En attendant, la loi et la jurisprudence ont rangé  autant que faire se pouvait la responsabilité du médecin sous deux déclinaisons. Pour les  activités dites diagnostiques, c’est-à-dire notamment les actes techniques (biologie et radiologie), c’est l’obligation de résultat qui est mise en œuvre. En revanche, s’agissant des activités de soins, c’est uniquement l’obligation de moyens qui est retenue. Car, le résultat médical étant aléatoire, le médecin n’est pas tenu de guérir un patient. A ce titre, le  professionnel de santé doit fournir tous les moyens nécessaires, au regard des données acquises de la science, pour tenter de guérir ou soulager la douleur du patient. Et si le patient intente une action en responsabilité médicale, il s’offre  à lui  deux types de procédures. D’abord la  procédure civile  où il lui est enjoint de dire dans quelle mesure le médecin n’a pas suivi le protocole auquel il est tenu dans l’exercice de ses prestations, ce qui donne lieu à réparation. Il y a ensuite la  procédure pénale qui est automatiquement déclenchée une fois le Parquet saisi. Cette procédure est la plus souvent privilégiée par le plaignant, car elle le dispense d’apporter la preuve de la faute avec tout son cortège d’investigations d’expertises et autres moyens de manifestation de la vérité, qui sont du ressort de la justice, alors seule habilitée à prouver que le praticien a commis la faute incriminée.

Le Parquet… parlons-en !

Beaucoup a été dit sur la gestion judiciaire du dossier du décès du nourrisson de Sousse. Il y a été abondamment davantage question du mandat de dépôt émis à l’encontre de la médecin interne que l’on soupçonne d’avoir, par négligence ou autre acte présumé fautif, causé la mort du bébé,  que d’autre chose, pourtant d’égale importance. La corporation médicale a en chœur reproché au juge d’instruction saisi de l’affaire d’être allé vite en besogne en ordonnant la garde à vue de l’interne sans attendre l’issue des enquêtes, tant administrative que médicale. Elle n’aurait pas tout à fait tort,  même si le magistrat s’est déplacé à l’hôpital, observé la dépouille du nourrisson,  entendu des témoins oculaires, et s’est instruit des interrogatoires menés par la police judiciaire. Pour autant, est-ce suffisant pour conclure que le médecin est coupable, et ce partant, ordonner sa détention ? D’autant que la ministre de la Santé, sans doute convaincue de l’innocence du médecin, l’a reçue  pour l’assurer de sa solidarité et de sa sympathie et l’appeler  à « poursuivre son travail avec confiance et sérieux pour le bien des médecins et de la médecine en Tunisie ».
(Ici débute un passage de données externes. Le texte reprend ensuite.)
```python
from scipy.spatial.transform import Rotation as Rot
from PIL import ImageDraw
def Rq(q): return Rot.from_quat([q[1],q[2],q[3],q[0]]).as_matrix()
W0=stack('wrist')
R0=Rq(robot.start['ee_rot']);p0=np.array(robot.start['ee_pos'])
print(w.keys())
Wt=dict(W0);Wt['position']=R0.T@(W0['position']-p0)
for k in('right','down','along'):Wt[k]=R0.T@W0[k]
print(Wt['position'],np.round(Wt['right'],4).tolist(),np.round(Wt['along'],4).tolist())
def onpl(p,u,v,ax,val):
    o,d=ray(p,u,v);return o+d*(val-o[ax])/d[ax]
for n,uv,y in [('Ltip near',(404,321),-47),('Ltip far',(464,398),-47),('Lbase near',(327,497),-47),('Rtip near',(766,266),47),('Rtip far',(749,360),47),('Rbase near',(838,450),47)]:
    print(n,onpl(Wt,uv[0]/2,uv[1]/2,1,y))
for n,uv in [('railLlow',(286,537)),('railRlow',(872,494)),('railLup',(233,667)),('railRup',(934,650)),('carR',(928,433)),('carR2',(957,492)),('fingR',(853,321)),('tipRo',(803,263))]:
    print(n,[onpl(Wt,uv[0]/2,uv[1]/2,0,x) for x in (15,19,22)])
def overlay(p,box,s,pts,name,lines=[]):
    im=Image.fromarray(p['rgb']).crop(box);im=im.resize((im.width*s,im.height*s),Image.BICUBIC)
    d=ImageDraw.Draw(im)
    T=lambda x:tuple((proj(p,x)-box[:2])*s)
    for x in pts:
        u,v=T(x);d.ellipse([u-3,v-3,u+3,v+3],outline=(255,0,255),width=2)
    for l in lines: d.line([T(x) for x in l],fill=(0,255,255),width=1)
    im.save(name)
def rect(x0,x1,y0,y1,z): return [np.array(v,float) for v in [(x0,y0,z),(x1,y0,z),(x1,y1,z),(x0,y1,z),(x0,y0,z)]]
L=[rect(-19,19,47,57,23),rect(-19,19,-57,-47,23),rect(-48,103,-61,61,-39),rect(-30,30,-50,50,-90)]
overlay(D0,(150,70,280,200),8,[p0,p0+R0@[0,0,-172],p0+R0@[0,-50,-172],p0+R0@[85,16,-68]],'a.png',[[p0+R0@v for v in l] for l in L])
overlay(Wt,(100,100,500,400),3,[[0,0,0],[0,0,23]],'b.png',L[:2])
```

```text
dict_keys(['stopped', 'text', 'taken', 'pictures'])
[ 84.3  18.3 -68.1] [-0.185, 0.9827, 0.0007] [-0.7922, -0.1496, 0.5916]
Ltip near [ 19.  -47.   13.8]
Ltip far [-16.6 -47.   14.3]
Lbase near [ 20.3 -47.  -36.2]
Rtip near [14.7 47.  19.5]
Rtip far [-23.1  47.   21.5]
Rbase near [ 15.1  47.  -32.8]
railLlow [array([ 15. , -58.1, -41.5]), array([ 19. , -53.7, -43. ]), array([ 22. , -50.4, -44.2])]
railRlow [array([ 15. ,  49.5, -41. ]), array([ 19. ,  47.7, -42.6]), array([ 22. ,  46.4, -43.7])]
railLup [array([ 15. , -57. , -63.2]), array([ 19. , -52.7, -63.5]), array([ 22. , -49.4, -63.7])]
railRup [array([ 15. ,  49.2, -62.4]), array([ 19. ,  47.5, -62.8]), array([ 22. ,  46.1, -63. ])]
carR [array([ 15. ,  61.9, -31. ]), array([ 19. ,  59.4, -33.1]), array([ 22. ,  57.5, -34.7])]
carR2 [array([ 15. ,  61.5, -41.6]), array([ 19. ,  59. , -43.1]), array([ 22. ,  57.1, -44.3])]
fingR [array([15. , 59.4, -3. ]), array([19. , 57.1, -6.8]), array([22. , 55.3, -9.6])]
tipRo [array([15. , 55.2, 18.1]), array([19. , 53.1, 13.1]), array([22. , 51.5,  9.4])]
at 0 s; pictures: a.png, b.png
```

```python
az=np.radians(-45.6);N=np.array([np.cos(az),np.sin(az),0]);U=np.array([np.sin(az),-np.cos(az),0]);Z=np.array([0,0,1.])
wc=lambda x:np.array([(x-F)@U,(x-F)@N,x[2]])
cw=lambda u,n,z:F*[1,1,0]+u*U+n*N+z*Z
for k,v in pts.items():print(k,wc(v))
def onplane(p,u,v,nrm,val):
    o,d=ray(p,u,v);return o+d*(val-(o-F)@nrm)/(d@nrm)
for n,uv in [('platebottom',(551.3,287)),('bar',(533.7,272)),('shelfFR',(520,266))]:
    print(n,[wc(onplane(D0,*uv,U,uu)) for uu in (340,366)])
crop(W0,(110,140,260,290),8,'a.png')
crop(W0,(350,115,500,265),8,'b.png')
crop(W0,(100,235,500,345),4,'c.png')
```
De toute cette affaire, il se dégage une conclusion extrêmement importante pour être soulignée. C’est ce remarquable, et pour tout dire, flagrant manque de sérénité qui a entaché tous les étages du dossier, qu’il se soit agi de la justice, de la couverture médiatique qui en est faite ou du corps médical lui-même, prompt à débrayer et à se sentir « diabolisé ». L’affaire aurait eu meilleurs contours si elle avait été menée comme l’exigent les bonnes pratiques, la bonne administration de la justice, et la retenue dont doivent faire montre tous les autres intervenants autant qu’ils sont.